In the field of low-light image enhancement, both traditional Retinex methods and advanced deep learning techniques such as Retinexformer have shown distinct advantages and limitations. Traditional Retinex methods, designed to mimic the human eye's perception of brightness and color, decompose images into illumination and reflection components but struggle with noise management and detail preservation under low light conditions. Retinexformer enhances illumination estimation through traditional self-attention mechanisms, but faces challenges with insufficient interpretability and suboptimal enhancement effects. To overcome these limitations, this paper introduces the RetinexMamba architecture. RetinexMamba not only captures the physical intuitiveness of traditional Retinex methods but also integrates the deep learning framework of Retinexformer, leveraging the computational efficiency of State Space Models (SSMs) to enhance processing speed. This architecture features innovative illumination estimators and damage restorer mechanisms that maintain image quality during enhancement. Moreover, RetinexMamba replaces the IG-MSA (Illumination-Guided Multi-Head Attention) in Retinexformer with a Fused-Attention mechanism, improving the model's interpretability. Experimental evaluations on the LOL dataset show that RetinexMamba outperforms existing deep learning approaches based on Retinex theory in both quantitative and qualitative metrics, confirming its effectiveness and superiority in enhancing low-light images.
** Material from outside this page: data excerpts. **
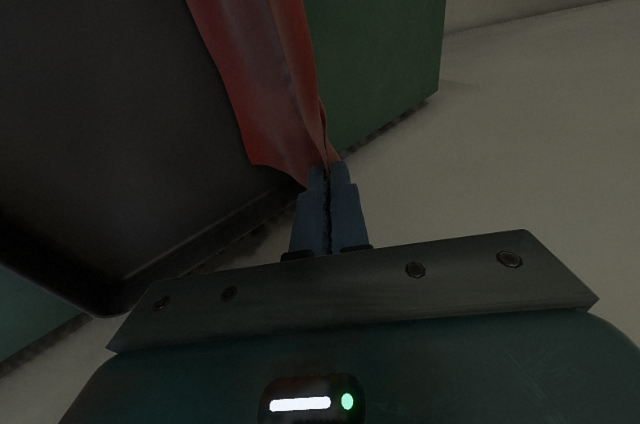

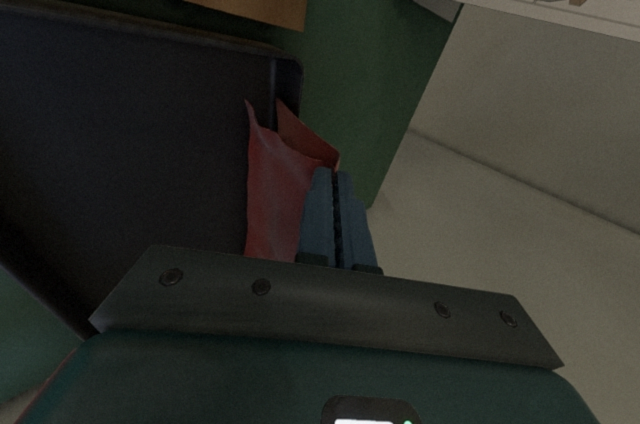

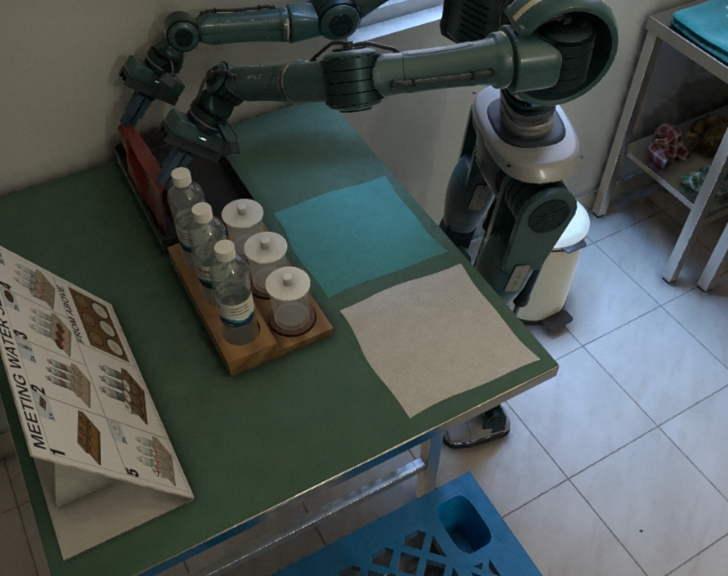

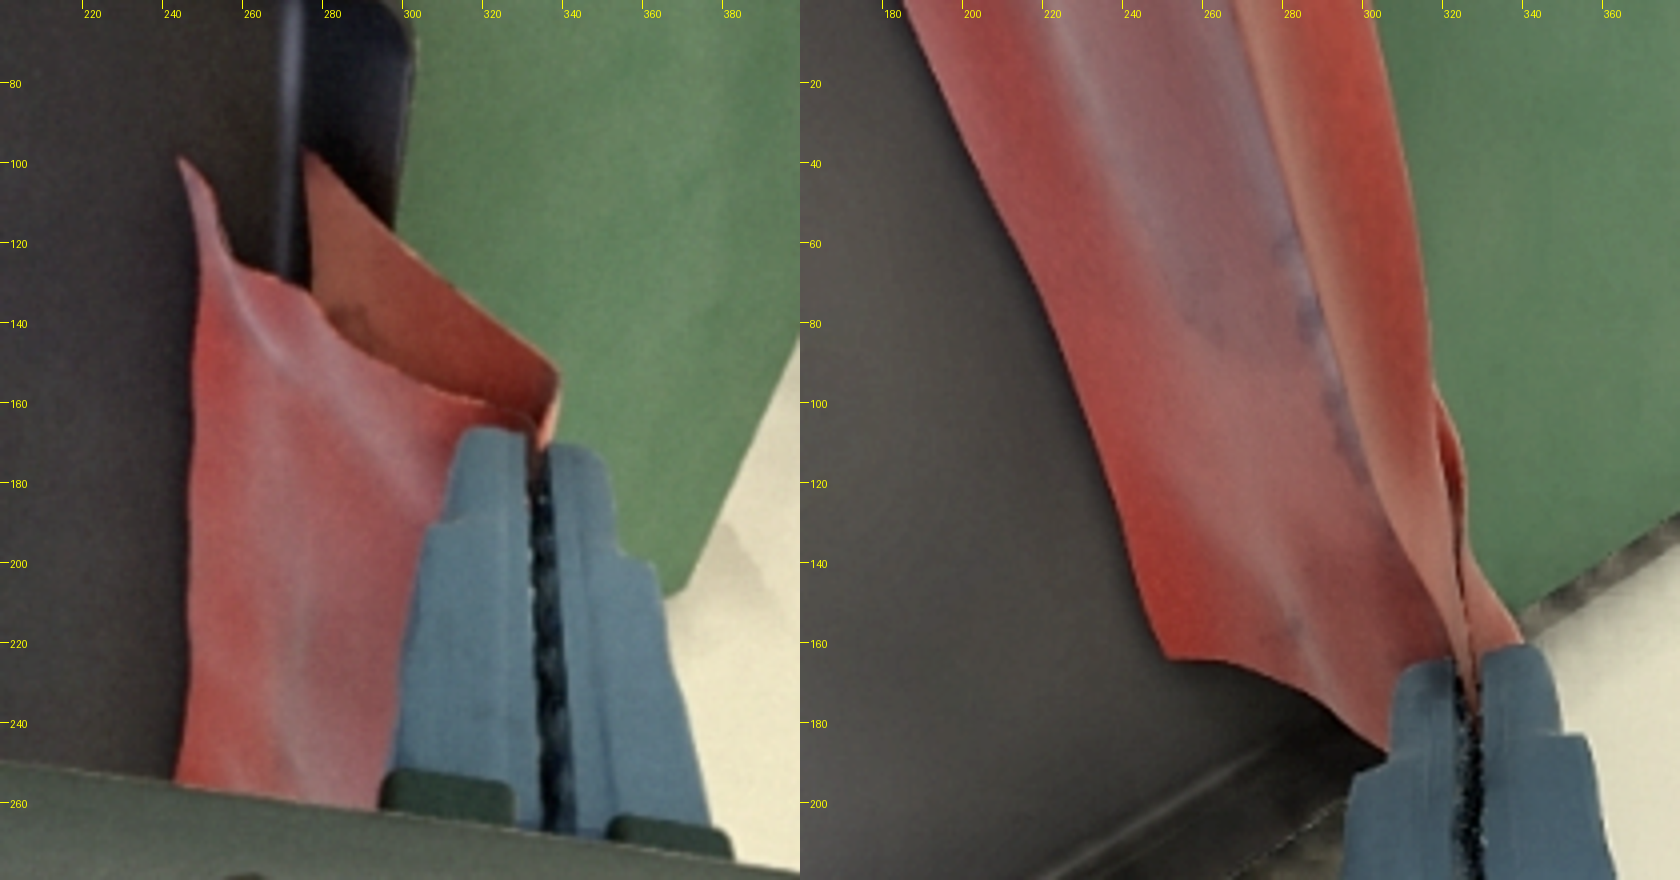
翻译：在低光照图像增强领域，传统Retinex方法与Retinexformer等先进深度学习技术均展现出各自的优势与局限性。传统Retinex方法通过模拟人眼对亮度与色彩的感知机制，将图像分解为照明分量和反射分量，但在低光照条件下存在噪声抑制与细节保持方面的不足。Retinexformer通过传统自注意力机制优化照明估计，但其可解释性不足且增强效果欠佳。为突破上述局限，本文提出RetinexMamba架构。该架构既保留了传统Retinex方法的物理直观性，又融合了Retinexformer的深度学习框架，并借助状态空间模型（State Space Models, SSMs）的计算效率提升处理速度。其创新设计的照明估计器与损伤修复器可在增强过程中维持图像质量。此外，RetinexMamba采用融合注意力（Fused-Attention）机制替代Retinexformer中的IG-MSA（照明引导多头注意力），显著提升了模型的可解释性。在LOL数据集上的实验评估表明，RetinexMamba在定量与定性指标上均优于现有基于Retinex理论的深度学习方法，验证了其在低光照图像增强中的有效性与优越性。